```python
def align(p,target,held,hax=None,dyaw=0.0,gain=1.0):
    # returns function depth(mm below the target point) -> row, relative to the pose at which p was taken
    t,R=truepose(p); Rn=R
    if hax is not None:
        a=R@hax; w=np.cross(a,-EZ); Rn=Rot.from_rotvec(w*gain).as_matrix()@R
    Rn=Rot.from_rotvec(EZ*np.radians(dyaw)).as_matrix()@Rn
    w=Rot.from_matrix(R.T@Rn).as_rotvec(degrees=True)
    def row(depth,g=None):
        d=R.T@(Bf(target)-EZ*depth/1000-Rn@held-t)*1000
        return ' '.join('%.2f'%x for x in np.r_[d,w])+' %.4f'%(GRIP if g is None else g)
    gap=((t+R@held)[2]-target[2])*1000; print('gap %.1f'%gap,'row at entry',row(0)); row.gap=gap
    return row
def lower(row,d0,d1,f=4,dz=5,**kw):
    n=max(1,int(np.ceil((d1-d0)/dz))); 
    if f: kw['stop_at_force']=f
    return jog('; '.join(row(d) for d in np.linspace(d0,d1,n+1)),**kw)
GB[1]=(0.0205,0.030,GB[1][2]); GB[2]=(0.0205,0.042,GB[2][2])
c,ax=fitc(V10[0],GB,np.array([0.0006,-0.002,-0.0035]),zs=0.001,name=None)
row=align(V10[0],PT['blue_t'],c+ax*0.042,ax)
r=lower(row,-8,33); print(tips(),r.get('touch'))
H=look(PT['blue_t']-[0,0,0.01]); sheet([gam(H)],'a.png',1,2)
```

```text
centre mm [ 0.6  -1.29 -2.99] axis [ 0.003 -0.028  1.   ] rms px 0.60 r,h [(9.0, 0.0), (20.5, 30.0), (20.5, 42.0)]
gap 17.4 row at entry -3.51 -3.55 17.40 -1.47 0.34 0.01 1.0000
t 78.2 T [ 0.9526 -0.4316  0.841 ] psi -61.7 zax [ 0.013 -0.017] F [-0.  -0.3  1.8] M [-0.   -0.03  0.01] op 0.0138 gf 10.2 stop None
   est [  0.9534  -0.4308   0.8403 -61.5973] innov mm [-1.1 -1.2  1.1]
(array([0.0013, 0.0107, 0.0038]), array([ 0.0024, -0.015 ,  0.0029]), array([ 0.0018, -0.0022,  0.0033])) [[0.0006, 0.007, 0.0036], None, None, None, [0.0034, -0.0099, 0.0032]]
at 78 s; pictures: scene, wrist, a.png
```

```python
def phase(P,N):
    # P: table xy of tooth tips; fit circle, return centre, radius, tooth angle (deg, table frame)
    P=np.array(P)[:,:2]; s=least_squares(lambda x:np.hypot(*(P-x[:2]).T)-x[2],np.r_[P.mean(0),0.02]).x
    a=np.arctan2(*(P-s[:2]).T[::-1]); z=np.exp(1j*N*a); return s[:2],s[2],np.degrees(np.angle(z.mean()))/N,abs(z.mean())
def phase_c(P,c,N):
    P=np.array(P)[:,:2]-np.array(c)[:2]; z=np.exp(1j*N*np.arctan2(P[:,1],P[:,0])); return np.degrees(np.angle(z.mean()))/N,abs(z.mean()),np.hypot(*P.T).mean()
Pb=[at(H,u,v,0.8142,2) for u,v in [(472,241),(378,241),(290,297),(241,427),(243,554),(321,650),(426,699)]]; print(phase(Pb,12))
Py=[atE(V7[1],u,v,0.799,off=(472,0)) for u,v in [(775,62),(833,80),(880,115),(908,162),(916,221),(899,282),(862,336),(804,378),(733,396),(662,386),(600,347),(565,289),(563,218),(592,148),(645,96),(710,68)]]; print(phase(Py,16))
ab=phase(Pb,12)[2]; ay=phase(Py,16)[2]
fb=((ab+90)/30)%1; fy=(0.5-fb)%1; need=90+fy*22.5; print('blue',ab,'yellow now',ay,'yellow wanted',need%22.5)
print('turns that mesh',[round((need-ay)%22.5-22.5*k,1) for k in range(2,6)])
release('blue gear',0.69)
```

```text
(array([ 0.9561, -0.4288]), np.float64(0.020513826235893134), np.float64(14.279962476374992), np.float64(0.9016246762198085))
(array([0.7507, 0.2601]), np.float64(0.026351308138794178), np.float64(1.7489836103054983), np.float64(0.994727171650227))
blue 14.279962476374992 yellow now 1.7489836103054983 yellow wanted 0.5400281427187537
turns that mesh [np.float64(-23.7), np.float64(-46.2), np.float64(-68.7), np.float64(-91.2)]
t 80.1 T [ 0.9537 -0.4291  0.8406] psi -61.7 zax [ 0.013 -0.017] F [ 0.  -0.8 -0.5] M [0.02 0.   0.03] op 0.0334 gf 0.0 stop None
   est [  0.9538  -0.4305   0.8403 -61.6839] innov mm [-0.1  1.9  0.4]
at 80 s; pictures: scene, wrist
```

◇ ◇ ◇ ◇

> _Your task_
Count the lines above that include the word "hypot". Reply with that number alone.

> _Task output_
2